The Insolvency Service has published its latest company and individual insolvency statistics for England and Wales for July 2023.
Headlines from the latest monthly insolvency statistics are:
- The number of registered company insolvencies in July 2023 was 1,727 (6% lower than the 1,831 in July 2022). This was higher than levels seen while the Government support measures were in place in response to the coronavirus pandemic and also higher than pre-pandemic numbers.
- There were 248 compulsory liquidations in July 2023 (81% higher than in July 2022). Numbers of compulsory liquidations have increased from historical lows seen during the coronavirus pandemic, partly as a result of an increase in winding-up petitions presented by HMRC.
- In July 2023 there were 1,336 Creditors’ Voluntary Liquidations (17% lower than in July 2022). Numbers of administrations and Company Voluntary Arrangements were higher than in July 2022.
- Of the 1,727 registered company insolvencies in July 2023, 19 were CVAs (almost four times as many as July 2022), there were 124 administrations (53% higher than July 2022) and there were no receivership appointments.
If businesses are financially distressed with cash flow issues, problems paying rent, staff or suppliers, or seeing stocks piling up, their directors should seek immediate advice. Be vigilant to the signs of financial distress and act now by seeking early specialist advice.
Nicky Fisher, President of R3, the UK’s insolvency and restructuring trade body, said: “The fall in corporate insolvency levels is due to fewer businesses entering a Creditors’ Voluntary Liquidation. However, a large number of directors are still using this process to close down their businesses.
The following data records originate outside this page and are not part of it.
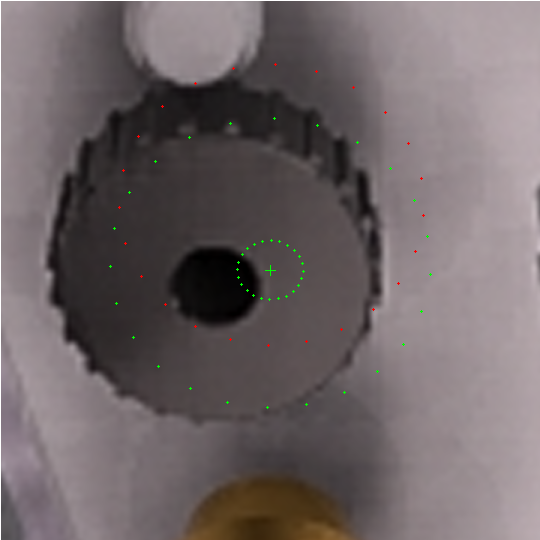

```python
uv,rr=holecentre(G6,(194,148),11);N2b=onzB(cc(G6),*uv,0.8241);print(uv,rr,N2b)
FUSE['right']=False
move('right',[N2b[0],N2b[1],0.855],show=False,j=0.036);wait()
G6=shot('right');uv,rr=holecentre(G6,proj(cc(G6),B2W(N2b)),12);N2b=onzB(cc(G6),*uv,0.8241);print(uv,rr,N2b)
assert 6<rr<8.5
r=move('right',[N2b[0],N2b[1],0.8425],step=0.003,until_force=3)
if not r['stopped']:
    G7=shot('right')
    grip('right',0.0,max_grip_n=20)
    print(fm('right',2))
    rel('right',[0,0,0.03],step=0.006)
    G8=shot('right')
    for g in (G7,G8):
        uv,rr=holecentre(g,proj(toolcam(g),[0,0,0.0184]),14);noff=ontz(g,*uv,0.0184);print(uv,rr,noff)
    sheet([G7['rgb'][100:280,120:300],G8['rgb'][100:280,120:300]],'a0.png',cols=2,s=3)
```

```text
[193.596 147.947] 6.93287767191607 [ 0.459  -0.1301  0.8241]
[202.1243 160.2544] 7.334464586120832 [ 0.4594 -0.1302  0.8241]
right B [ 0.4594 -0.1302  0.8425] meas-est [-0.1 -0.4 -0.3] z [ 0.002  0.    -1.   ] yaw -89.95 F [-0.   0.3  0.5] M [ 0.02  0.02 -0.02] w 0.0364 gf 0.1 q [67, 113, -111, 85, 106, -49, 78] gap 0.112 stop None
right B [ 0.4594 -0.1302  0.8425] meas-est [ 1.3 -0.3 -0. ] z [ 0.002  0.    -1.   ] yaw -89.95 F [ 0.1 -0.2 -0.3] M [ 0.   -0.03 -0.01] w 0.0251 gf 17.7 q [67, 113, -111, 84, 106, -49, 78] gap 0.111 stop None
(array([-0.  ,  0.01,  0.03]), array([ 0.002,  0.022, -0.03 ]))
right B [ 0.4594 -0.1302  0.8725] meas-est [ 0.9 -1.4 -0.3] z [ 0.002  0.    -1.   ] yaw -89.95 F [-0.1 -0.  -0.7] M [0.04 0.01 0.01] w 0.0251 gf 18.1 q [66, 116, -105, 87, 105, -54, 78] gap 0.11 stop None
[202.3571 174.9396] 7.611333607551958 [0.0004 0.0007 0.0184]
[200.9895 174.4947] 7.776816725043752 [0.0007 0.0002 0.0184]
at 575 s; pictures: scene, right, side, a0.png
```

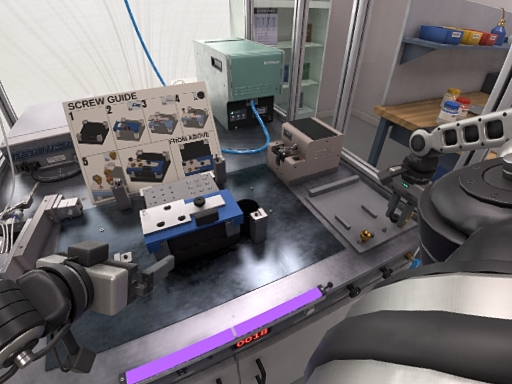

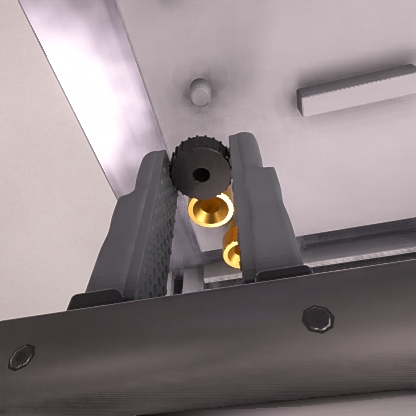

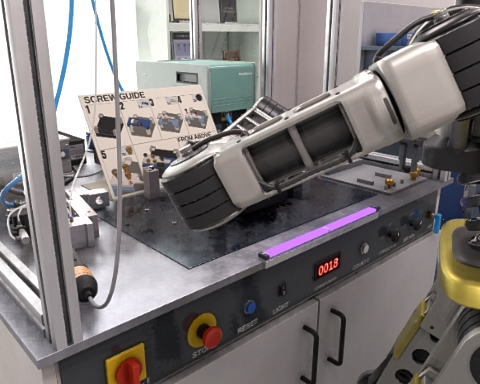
Despite the monthly and yearly falls in corporate insolvencies, numbers are still well above pre-pandemic levels as the economic issues continue to bite businesses.
“Costs are rising at a time when people are cutting spending back, leaving businesses facing the challenge of squeezed margins and shrinking revenues and having to work out whether to absorb their cost increases or pass them onto their customers.
“Alongside these, requests for wage increases, and higher energy bills are also hitting businesses hard as the costs of cooling premises in the summer are just as challenging as keeping them warm in the winter. These are making firms more cautious about investment or recruitment – especially as the increased cost of borrowing will make raising funds for investment more challenging.”